Je n’ai toutefois, par faute d’absence de renseignements plus précis dans le document à partir duquel j’ai été amené à travailler et qui n’était qu’une photocopie de l’original, pu référencer comme je l’aurais souhaité les différents titres des journaux concernés.

Qu’il me soit enfin pardonné les innombrables fautes d’orthographe que j’ai très certainement commises dans la retranscription principalement de noms propres sur des villes et des lieux que je n’ai pas réussi à retrouver dans ma propre documentation.

« Heureux on peut le dire aujourd’hui, heureux ceux dont les cœurs et les bras auraient le privilège de combattre, de s’exposer et de frapper!

« Leur sort est particulièrement enviable pour ceux qui entrevoient, plus émouvant qu’aucune parole possible, le cortège des filles, des femmes et des mères qui, étreintes d’angoisse, donneront, peut-être avant peu de jours, les embrasements du départ !

« Et c’est à elles, à celles qui se voient déjà affligées et meurtries par l’événement, que je ne saurais m’empêcher de demander quelque chose de leur pitié pour les autres, pour ceux, bons Français, qui ne partent pas, bien qu’ils fussent nés aussi pour partir.

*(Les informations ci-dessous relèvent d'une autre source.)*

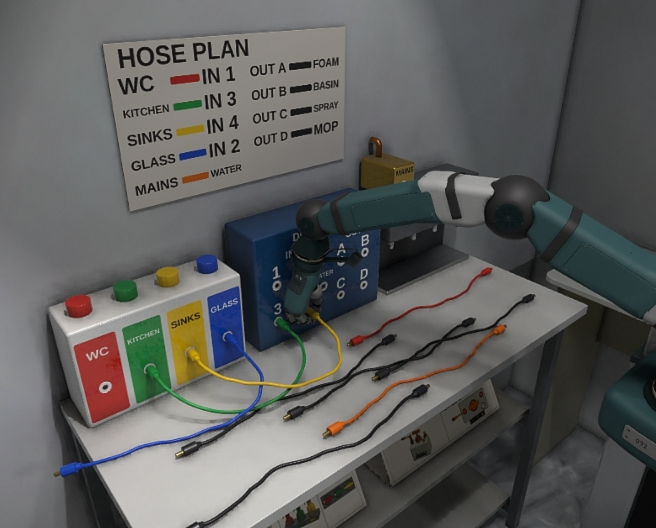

« Je pense aux vieux soldats. Je pense plus amèrement encore à ceux qu’une cause physique ou morale retient loin des champs de bataille et qui, demeurés conscients de tout ce qu’ils doivent à l’air et à la terre de leur patrie, se demanderont comment faire pour payer une équivalence de sang que leurs amis et leurs frères vont verser.